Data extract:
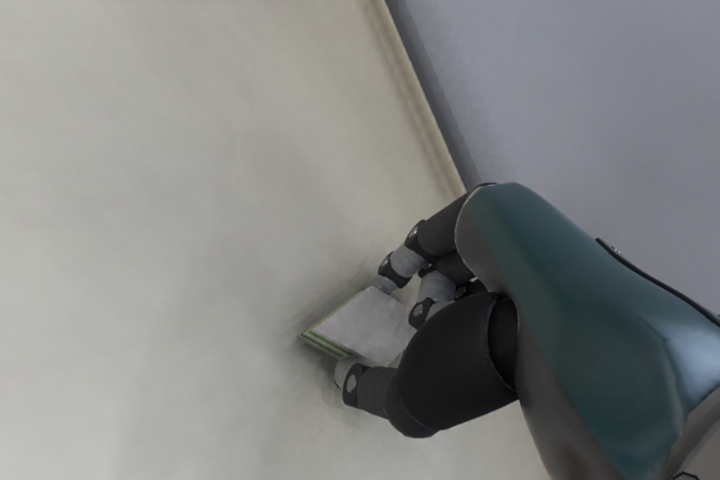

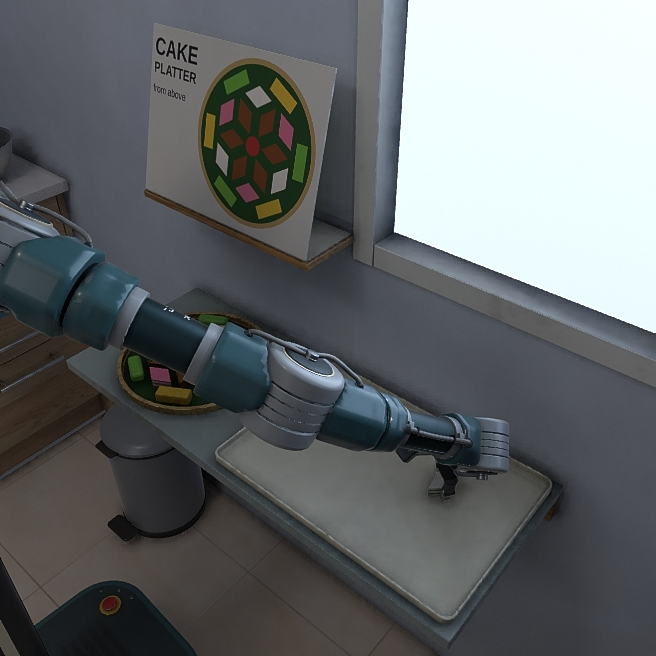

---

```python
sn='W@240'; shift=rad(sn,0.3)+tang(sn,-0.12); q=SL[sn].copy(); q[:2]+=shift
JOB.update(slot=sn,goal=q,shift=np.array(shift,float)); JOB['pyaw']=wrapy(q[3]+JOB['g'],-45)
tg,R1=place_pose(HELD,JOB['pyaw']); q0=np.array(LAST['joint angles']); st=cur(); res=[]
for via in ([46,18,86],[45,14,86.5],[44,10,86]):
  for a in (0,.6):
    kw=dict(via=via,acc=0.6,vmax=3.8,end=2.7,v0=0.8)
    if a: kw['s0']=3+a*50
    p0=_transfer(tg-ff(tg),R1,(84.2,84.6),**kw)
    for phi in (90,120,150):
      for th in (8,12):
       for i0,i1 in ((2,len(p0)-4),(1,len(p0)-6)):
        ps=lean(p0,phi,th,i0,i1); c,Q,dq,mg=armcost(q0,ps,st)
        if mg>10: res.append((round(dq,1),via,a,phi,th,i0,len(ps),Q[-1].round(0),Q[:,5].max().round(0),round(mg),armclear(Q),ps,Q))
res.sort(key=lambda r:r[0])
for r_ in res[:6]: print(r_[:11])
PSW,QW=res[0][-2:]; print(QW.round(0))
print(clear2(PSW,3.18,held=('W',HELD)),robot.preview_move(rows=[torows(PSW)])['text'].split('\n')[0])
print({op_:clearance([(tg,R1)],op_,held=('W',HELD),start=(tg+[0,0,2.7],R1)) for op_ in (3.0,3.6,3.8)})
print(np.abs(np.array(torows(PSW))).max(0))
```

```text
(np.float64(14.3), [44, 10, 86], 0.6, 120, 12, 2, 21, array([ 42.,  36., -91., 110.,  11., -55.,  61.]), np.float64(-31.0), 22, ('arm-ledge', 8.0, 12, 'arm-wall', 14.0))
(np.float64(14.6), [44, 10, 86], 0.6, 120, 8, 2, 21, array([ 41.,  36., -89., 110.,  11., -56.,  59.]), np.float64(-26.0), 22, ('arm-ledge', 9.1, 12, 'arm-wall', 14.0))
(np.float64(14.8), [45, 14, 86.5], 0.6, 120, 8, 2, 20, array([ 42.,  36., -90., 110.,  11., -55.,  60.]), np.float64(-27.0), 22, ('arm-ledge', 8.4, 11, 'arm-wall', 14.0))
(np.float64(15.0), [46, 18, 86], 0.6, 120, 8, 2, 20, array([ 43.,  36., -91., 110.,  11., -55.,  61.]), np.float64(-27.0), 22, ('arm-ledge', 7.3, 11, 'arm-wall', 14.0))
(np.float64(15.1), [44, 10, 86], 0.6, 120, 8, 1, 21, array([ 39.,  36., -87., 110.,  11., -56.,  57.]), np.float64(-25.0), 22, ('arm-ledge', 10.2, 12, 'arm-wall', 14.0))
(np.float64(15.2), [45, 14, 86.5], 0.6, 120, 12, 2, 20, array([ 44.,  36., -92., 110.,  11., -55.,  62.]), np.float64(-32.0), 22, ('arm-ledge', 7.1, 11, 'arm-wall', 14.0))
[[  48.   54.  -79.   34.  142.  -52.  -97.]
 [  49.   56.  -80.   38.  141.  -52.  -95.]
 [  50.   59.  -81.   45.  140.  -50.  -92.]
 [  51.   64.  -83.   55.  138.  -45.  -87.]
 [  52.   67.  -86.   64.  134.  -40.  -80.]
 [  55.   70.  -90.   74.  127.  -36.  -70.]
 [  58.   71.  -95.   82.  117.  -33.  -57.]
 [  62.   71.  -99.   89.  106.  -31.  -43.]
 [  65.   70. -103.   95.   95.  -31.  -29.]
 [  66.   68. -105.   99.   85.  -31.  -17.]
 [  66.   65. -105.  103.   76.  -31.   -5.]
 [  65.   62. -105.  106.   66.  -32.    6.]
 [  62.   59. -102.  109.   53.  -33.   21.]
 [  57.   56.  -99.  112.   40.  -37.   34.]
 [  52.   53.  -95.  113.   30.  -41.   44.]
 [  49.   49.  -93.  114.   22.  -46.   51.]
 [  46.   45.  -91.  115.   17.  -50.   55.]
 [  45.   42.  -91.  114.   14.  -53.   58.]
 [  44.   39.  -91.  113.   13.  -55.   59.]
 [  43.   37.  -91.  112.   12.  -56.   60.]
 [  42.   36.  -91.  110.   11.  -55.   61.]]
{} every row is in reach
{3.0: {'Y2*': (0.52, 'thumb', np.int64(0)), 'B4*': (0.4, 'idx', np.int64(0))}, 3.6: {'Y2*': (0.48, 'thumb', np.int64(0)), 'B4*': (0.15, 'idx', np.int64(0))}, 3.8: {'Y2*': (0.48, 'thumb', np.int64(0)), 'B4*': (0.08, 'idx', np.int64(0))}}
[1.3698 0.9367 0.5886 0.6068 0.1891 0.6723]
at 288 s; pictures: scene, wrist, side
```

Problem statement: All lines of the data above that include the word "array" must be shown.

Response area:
JOB.update(slot=sn,goal=q,shift=np.array(shift,float)); JOB['pyaw']=wrapy(q[3]+JOB['g'],-45)
tg,R1=place_pose(HELD,JOB['pyaw']); q0=np.array(LAST['joint angles']); st=cur(); res=[]
print(np.abs(np.array(torows(PSW))).max(0))
(np.float64(14.3), [44, 10, 86], 0.6, 120, 12, 2, 21, array([ 42.,  36., -91., 110.,  11., -55.,  61.]), np.float64(-31.0), 22, ('arm-ledge', 8.0, 12, 'arm-wall', 14.0))
(np.float64(14.6), [44, 10, 86], 0.6, 120, 8, 2, 21, array([ 41.,  36., -89., 110.,  11., -56.,  59.]), np.float64(-26.0), 22, ('arm-ledge', 9.1, 12, 'arm-wall', 14.0))
(np.float64(14.8), [45, 14, 86.5], 0.6, 120, 8, 2, 20, array([ 42.,  36., -90., 110.,  11., -55.,  60.]), np.float64(-27.0), 22, ('arm-ledge', 8.4, 11, 'arm-wall', 14.0))
(np.float64(15.0), [46, 18, 86], 0.6, 120, 8, 2, 20, array([ 43.,  36., -91., 110.,  11., -55.,  61.]), np.float64(-27.0), 22, ('arm-ledge', 7.3, 11, 'arm-wall', 14.0))
(np.float64(15.1), [44, 10, 86], 0.6, 120, 8, 1, 21, array([ 39.,  36., -87., 110.,  11., -56.,  57.]), np.float64(-25.0), 22, ('arm-ledge', 10.2, 12, 'arm-wall', 14.0))
(np.float64(15.2), [45, 14, 86.5], 0.6, 120, 12, 2, 20, array([ 44.,  36., -92., 110.,  11., -55.,  62.]), np.float64(-32.0), 22, ('arm-ledge', 7.1, 11, 'arm-wall', 14.0))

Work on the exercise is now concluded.